Thursday, November 7, 2013

American Consulate in Krakow and AGH University of Science and Technology Inspiring Innovation and Bridge Building in Krakow

By Paul Chen

I've failed over and over and over again in my life...That is why I succeed.
                                                        Michael Jordan

That is one of the themes of the Inaugural edition of Polish-American Innovation Bridge.(PAMI)  It took place last Monday 11/28/13 and Tuesday 11/29/13 on the campus of AGH University of Science and Technology.  The goal of this conference was to highlight the recent cooperation between Polish students and their American counterparts, build a bridge between Krakow and Silicon Valley, and encourage the students of various Krakovian universities to take a chance and initiate a startup.  It can be done while they are studying such as those under GSEA or after their studies.  The conference was a collaborative effort of the AGH University of Science and Technology and the American Consulate in Krakow.  

During the conference there were opportunities for attendees to network with the honored guests and speakers, panel discussions, highlights to success stories, educational speeches (funding, marketing, customer development, and product development), and workshops.  The conference was open to the general public and free of charge.  

Startup methodologies such as Lean as well as project management models like Agile and Scrum were discussed.  We were very fortunate to have entrepreneurship experts from Stanford and UC Berkley as well as executives from Google, Cisco, and Akamai come and give very insightful speeches and hold workshops.  There was even a startup contest open to students from universities all over Poland.  

A list of speakers can be found here.

Here are some of the highlights from the 2-day Conference.

Dr. Clark Kellogg from UC Berkeley encouraged more design thinking and needs oriented product development.  We need more right-brain, creative, and non-linear thinking in business these days because we are living in a very different world today. 

During a panel discussion someone encouraged the students to take risks while they are studying.  They were told to try to get involved with different projects and internships because after they graduate, mistakes would become more expensive and damaging.

Another panelist said, " If you see a problem, build something......Sometimes it is OKAY to say NO to offers."

Jeff Colvin from Stanford told us the following," Innovation is necessary for success....Innovate or Die!.....Past success doesn't predict the future....Everyone should be responsible in the process."

Mr. Colvin also advised us to start innovating on our existing products and services while we are on the vertical part of the "S" curve.  
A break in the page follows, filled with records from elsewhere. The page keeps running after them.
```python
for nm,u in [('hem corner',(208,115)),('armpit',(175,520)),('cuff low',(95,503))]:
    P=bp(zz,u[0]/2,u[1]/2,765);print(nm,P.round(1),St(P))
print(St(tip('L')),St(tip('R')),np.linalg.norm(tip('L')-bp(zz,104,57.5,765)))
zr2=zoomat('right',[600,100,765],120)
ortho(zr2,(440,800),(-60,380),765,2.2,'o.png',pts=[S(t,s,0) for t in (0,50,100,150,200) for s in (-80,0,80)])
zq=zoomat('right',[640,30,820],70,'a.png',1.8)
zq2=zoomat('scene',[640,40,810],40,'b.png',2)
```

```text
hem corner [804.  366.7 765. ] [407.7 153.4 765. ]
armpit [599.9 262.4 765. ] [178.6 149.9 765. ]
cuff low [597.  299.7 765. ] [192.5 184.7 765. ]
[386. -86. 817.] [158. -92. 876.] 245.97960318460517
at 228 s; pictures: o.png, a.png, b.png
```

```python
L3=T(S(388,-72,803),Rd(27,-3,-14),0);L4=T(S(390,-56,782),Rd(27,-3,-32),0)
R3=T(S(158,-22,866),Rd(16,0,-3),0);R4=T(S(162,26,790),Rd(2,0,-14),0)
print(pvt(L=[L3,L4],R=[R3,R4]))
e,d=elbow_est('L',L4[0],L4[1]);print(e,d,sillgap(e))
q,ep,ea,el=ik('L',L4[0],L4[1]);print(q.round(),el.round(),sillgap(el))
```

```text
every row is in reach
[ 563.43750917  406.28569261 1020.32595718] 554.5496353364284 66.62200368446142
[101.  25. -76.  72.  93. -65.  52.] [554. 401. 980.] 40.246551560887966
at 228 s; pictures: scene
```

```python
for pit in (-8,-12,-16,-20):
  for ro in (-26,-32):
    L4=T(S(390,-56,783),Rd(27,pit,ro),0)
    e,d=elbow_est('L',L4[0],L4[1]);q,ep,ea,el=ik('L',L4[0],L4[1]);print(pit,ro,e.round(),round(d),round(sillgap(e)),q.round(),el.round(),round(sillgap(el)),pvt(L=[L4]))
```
In a panel about taking risks and celebrating failure, the panelists agreed that failure is a necessary part of every success story.  In Poland, failure is seen as a stigma so one would rather suffer than try.  In the US, failure is seen as a part of life, so surviving such setbacks don't hurt as much.  Not only is failure humbling, but it teaches us what isn't working, prevents future failures, shows the innovation imperative, defines how good we really are, and improves strategy. 

The five finalists of the Student Contest are with the (*) indicating the winner.

1. Using the collective bargaining power of customers to get a lower prices for merchandise.
2. Electronic receipt tracking system
3. (*) Smart trash bins that sort paper, cans, glass and organic using sensors or touch buttons.
4. Custom built speaker systems for the middle class
5. Filming studio that makes low budget advert films for youtube. 

The executives from the major IT companies and the entrepreneurship experts were very impressed at the caliber of talent that is present in Krakow.  They encourage future cooperation.    I hope that this conference will become an annual tradition here in Krakow.  It has been very educational and more people in the US should be aware of what is happening here in Krakow and vice versa.